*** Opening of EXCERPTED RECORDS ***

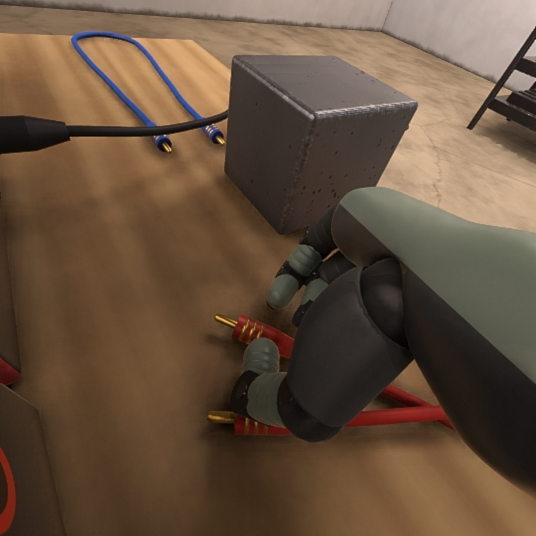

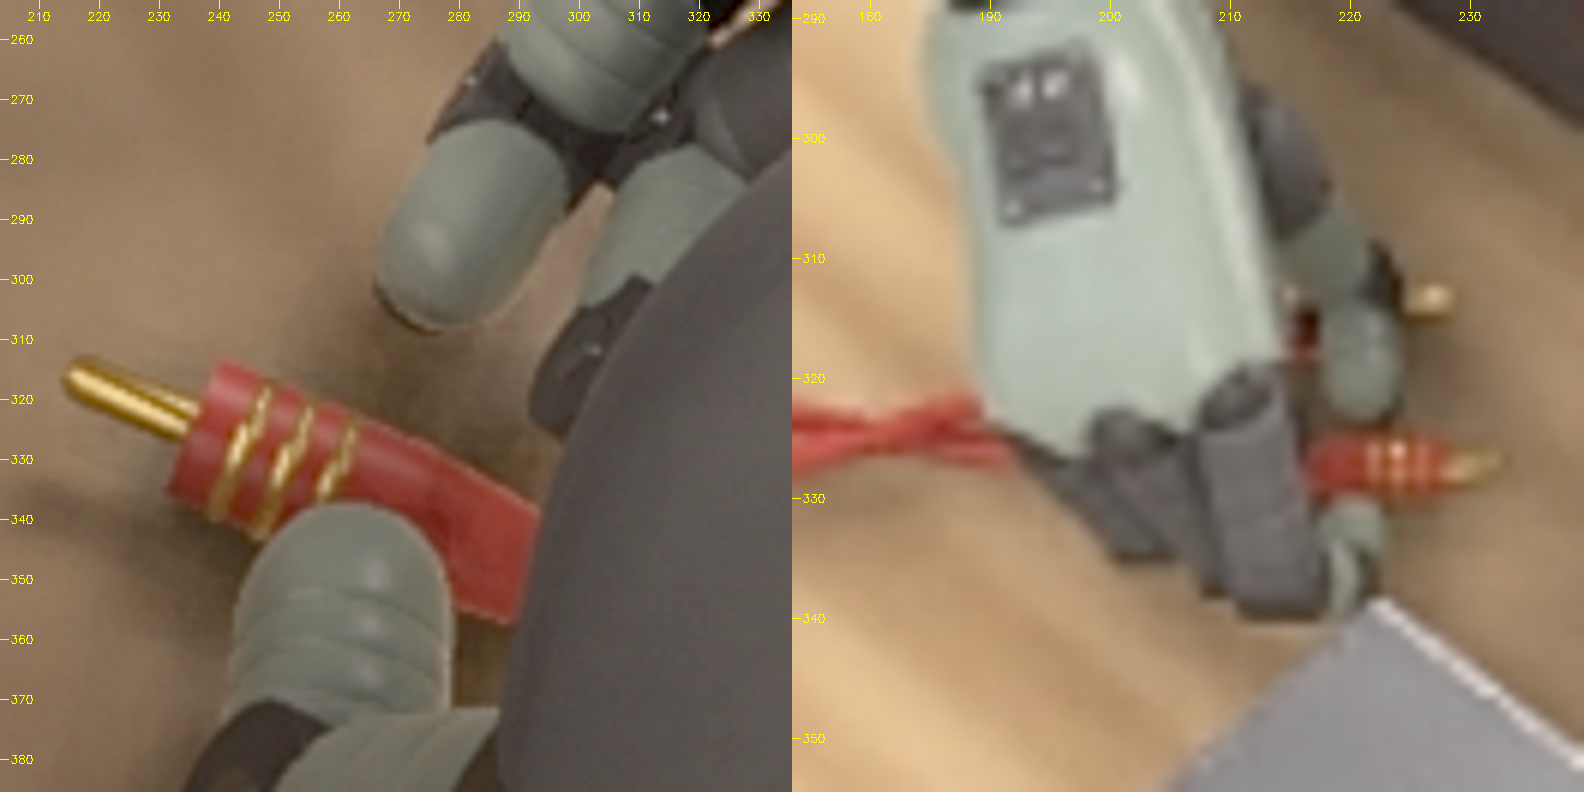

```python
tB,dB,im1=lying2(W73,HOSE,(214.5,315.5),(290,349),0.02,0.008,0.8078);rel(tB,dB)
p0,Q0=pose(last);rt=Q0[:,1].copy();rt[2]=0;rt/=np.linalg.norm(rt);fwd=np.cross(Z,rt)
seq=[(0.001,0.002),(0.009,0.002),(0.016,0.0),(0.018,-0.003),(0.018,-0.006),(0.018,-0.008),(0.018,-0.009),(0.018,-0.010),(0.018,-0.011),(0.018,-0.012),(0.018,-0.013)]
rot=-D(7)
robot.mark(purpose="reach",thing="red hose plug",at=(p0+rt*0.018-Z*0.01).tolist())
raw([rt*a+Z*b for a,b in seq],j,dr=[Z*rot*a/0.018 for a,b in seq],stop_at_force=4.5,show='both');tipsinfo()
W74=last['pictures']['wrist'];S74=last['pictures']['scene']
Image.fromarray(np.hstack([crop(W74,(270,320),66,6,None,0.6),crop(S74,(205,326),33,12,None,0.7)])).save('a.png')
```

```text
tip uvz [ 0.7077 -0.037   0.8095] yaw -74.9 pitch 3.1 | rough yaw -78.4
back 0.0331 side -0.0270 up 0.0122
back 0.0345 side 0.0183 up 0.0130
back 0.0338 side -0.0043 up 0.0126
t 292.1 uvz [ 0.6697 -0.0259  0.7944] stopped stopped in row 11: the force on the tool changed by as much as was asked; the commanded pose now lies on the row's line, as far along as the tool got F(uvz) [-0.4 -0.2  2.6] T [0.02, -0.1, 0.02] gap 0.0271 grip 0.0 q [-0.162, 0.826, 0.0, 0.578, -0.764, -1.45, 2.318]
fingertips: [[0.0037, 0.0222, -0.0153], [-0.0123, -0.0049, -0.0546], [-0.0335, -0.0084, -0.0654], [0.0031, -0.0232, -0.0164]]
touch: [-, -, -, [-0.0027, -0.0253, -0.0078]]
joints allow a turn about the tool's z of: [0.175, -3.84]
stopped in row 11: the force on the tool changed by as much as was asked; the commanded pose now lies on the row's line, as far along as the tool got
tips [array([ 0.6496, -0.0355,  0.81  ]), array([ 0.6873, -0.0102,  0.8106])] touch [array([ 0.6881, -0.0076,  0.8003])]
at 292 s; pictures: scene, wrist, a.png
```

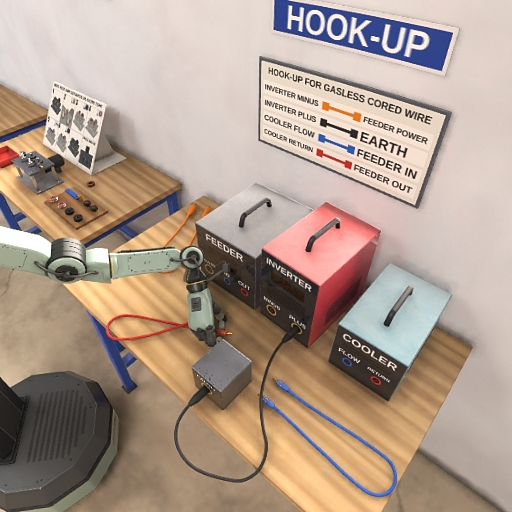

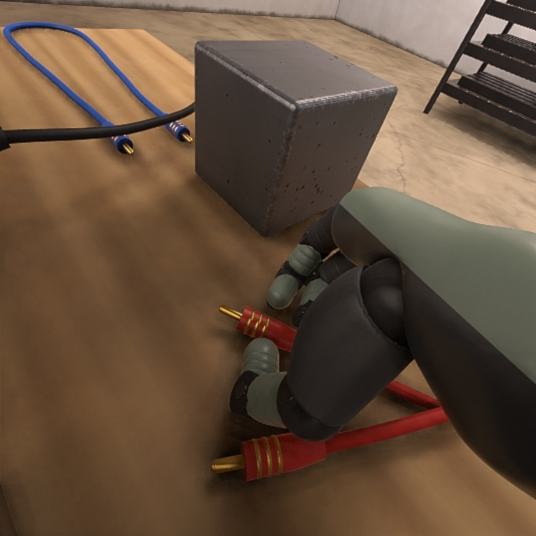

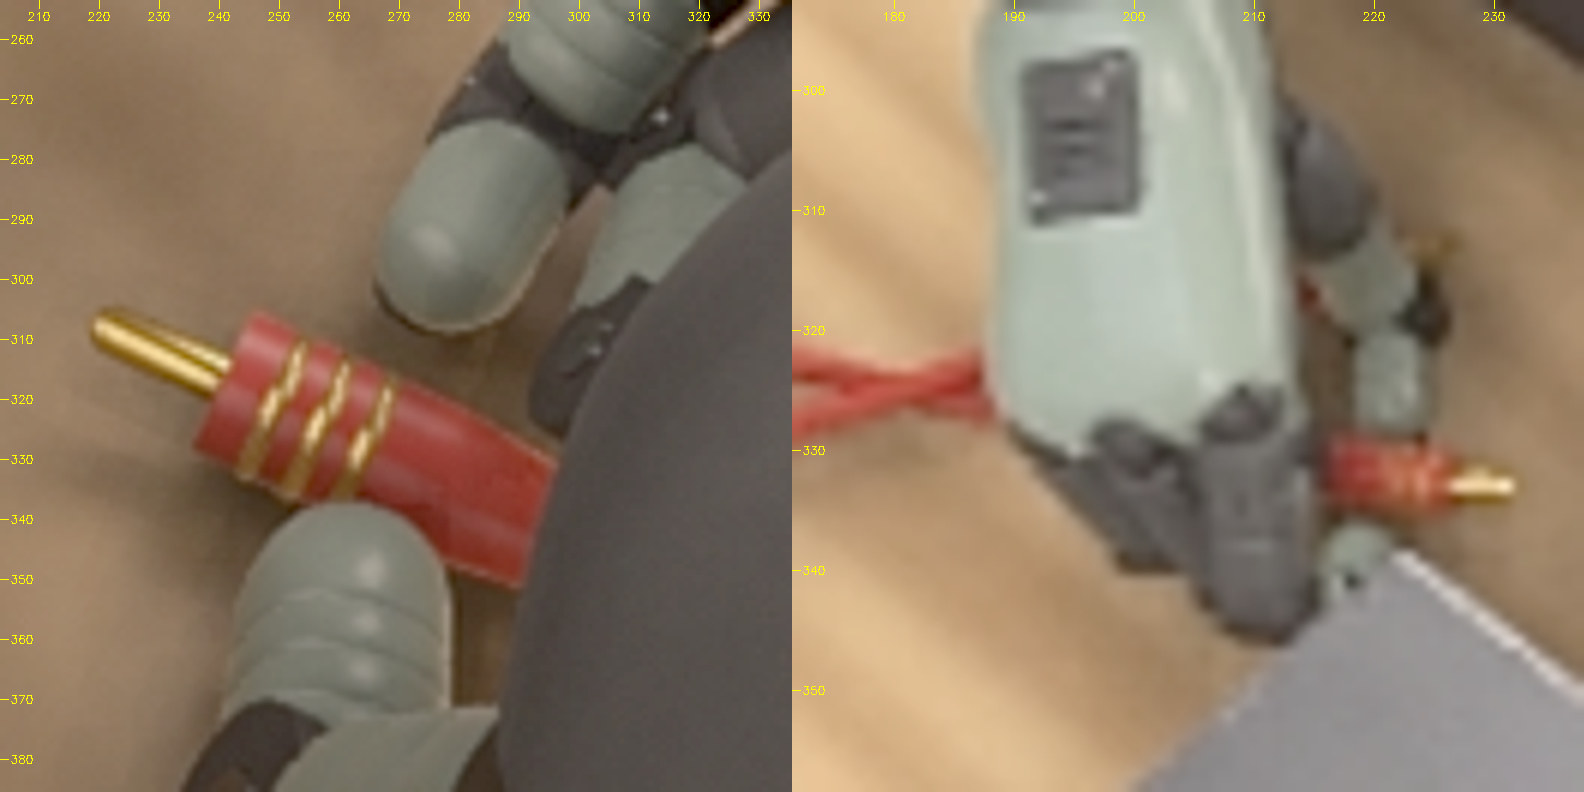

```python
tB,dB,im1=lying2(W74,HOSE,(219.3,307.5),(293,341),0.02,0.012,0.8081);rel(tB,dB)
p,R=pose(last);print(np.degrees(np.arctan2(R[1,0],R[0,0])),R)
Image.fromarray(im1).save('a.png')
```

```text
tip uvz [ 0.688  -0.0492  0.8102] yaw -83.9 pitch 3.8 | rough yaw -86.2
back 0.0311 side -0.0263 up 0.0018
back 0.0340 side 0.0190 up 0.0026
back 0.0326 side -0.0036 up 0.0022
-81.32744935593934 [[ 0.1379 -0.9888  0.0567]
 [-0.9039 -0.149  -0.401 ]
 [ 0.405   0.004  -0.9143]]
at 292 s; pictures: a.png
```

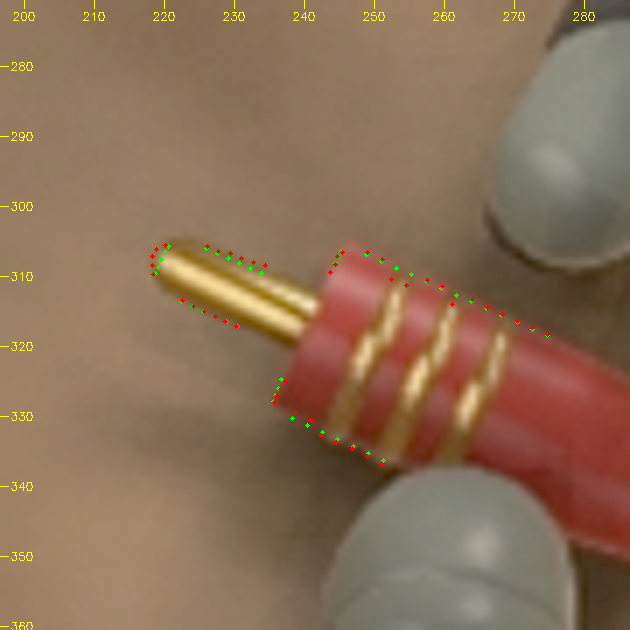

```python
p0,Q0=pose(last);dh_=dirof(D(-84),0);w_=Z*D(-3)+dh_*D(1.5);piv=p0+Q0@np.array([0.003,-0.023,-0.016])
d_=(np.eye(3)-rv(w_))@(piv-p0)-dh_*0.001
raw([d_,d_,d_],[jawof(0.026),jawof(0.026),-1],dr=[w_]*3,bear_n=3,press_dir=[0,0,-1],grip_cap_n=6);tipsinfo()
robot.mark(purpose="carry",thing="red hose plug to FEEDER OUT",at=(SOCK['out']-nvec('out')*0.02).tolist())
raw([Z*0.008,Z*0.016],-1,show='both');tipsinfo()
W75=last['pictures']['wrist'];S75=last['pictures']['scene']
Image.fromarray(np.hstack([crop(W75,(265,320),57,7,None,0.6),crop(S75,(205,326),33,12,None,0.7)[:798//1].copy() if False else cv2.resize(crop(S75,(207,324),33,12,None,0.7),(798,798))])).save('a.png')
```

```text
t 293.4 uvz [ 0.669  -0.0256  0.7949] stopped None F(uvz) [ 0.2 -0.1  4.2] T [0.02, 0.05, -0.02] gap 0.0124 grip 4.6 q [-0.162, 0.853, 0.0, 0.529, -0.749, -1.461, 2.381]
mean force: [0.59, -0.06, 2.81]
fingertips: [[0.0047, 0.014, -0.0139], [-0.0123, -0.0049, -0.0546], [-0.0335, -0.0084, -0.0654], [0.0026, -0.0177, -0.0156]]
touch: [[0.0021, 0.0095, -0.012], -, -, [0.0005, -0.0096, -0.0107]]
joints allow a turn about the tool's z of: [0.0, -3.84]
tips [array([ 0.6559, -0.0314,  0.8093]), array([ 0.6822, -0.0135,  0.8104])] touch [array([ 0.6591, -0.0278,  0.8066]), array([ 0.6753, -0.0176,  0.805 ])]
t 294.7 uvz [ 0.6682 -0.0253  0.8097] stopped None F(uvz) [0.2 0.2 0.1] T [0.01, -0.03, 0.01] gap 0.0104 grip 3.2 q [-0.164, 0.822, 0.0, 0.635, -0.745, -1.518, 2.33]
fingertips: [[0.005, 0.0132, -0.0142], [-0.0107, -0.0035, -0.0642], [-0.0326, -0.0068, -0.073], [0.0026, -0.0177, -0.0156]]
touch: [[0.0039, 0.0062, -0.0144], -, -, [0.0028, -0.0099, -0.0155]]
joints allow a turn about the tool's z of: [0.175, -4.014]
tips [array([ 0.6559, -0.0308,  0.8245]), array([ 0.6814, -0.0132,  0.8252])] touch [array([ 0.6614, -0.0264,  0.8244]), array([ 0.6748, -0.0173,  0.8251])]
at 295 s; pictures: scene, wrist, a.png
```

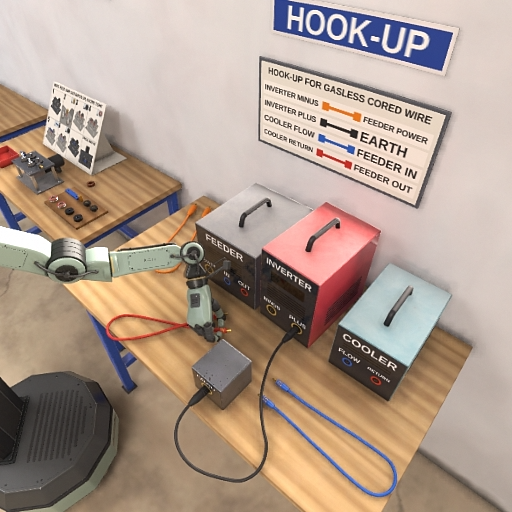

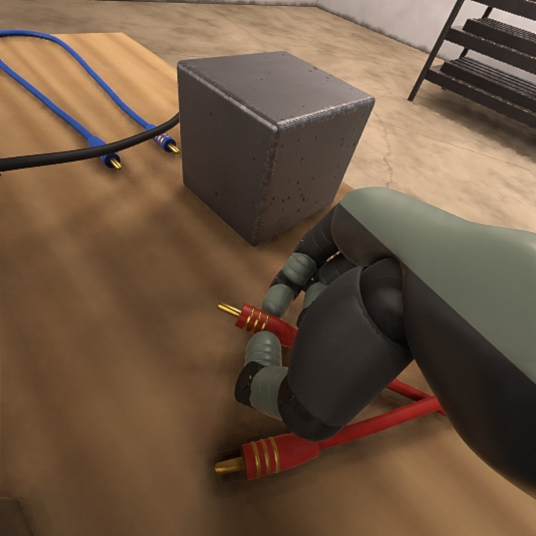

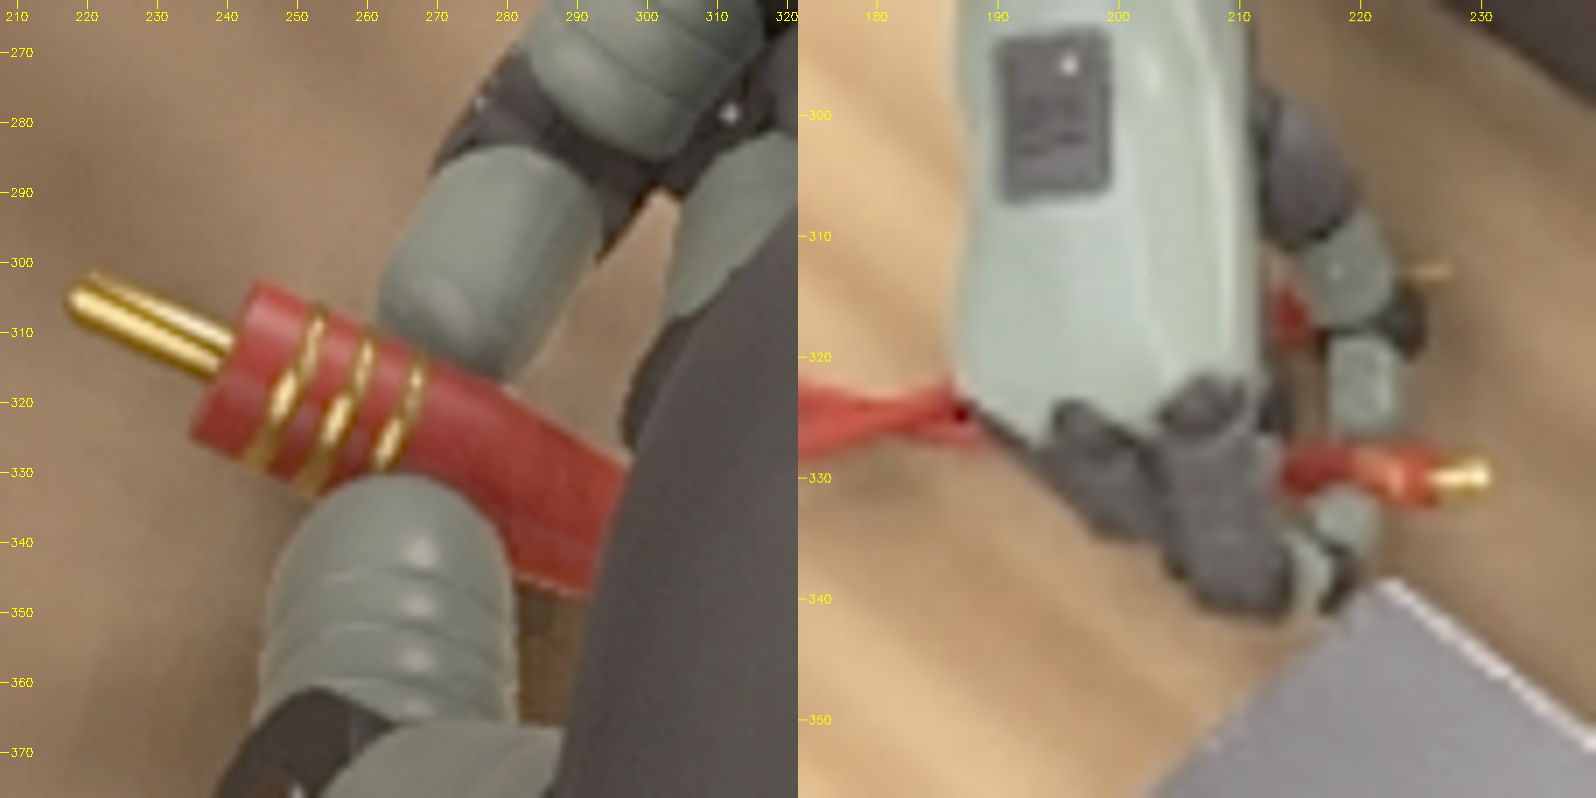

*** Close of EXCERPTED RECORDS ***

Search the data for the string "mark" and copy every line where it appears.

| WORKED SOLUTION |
robot.mark(purpose="reach",thing="red hose plug",at=(p0+rt*0.018-Z*0.01).tolist())
robot.mark(purpose="carry",thing="red hose plug to FEEDER OUT",at=(SOCK['out']-nvec('out')*0.02).tolist())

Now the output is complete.